I think it’s fair to say that none of the legislation introduced goes far enough to solve this completely solvable problem. We need to encourage our legislators to write sensible legislation that saves lives, and we need to elect officials who will listen to us.
HB 1686 is an all-around bad bill. It would ban insurance coverage for children involving transitioning. It would also prevent healthcare providers from providing gender affirming care to children. Furthermore, any doctor providing such care would lose their license. This bill has received public testimony and has been left pending in the house committee on Public Health.
There are many other bills, some good and some bad, that affect the LGBTQIA+ community. I encourage you to check out Equality Texas’ legislative bill tracker at the following link: https://www.equalitytexas.org/legislature/legislative-bill-tracker-2023/
SB 8 is another all-around bad bill. It would establish vouchers for school choice. That means that taxpayer money could be used towards private schools.
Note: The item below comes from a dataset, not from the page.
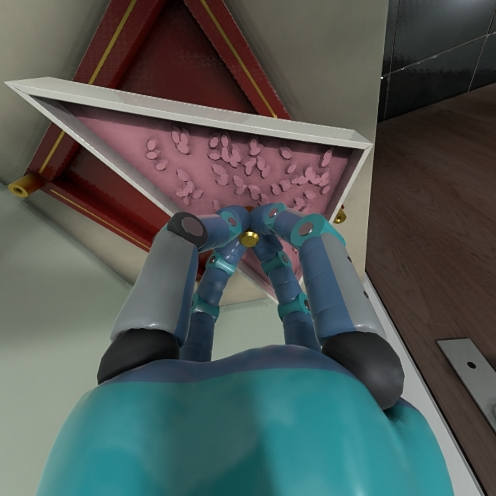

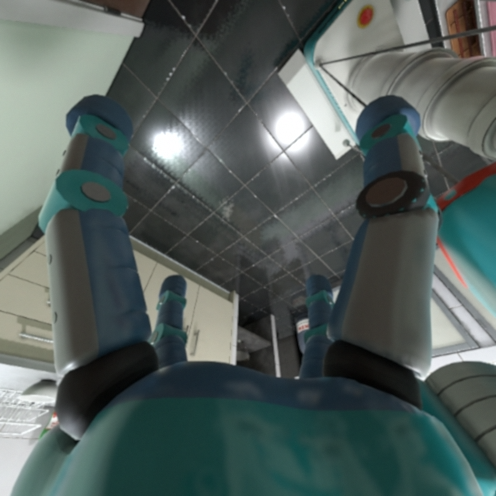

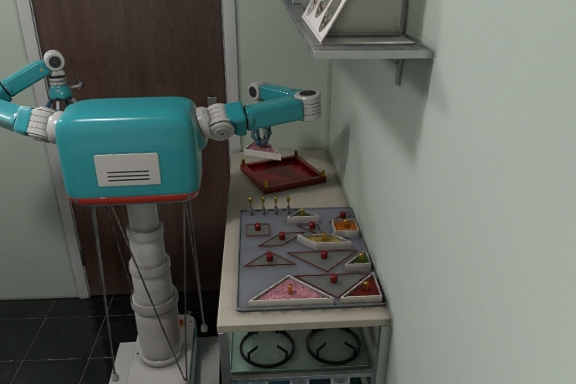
This bill would also establish restrictions under the guise of “parental rights” for classroom topics around sexual orientation and other subjects. This bill has been voted out of the senate committee on Education and awaits a vote on the senate floor. We must hold our elected officials accountable and encourage them to vote down this bill.
The final bill I will highlight this week is HB 386, the Kate Garrison Act. Kate Garrison was a Collin County precinct chair and a long time advocate for individuals with disabilities. Her work will continue to have an impact on generations to come. HB 386 would require a designated curbside voting spot at every polling place for individuals who cannot enter the polling place. This bill has received public testimony and, according to the Texas Legislature online portal, awaits a vote in the house committee on Elections.
Next week, I hope to cover more news from our city councils and school boards as well as more bills that should concern us. I hope you are able to contact your legislators to give your input on the bills mentioned above. I also encourage you to continue to share bills with me that you think deserve our attention.